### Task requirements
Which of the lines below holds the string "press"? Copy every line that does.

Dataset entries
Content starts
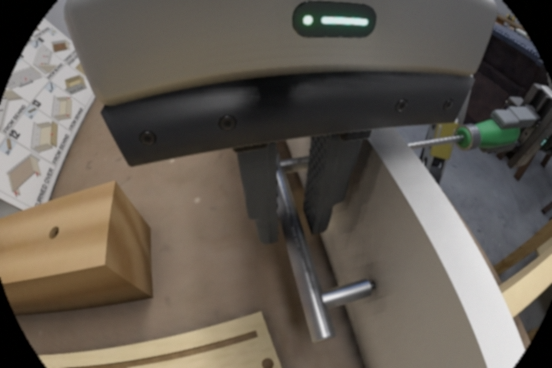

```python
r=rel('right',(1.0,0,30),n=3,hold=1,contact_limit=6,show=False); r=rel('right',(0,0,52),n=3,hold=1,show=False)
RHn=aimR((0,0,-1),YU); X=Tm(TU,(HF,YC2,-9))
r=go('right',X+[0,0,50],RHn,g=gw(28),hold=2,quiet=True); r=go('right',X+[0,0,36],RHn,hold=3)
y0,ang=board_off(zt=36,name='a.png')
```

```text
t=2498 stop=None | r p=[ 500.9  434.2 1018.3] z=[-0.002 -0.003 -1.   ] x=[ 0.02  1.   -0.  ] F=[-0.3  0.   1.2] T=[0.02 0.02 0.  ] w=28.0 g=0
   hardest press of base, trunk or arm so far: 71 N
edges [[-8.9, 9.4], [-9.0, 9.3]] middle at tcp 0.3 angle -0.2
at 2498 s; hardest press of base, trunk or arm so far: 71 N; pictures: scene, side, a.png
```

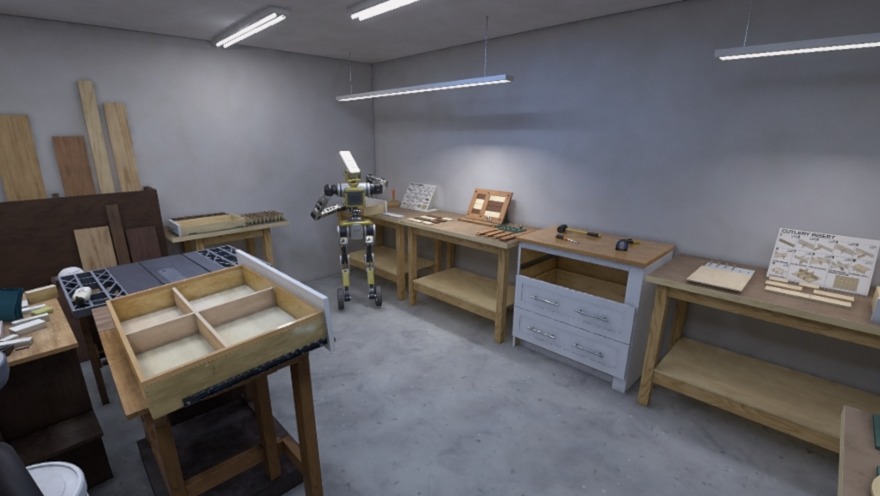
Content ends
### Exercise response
   hardest press of base, trunk or arm so far: 71 N
at 2498 s; hardest press of base, trunk or arm so far: 71 N; pictures: scene, side, a.png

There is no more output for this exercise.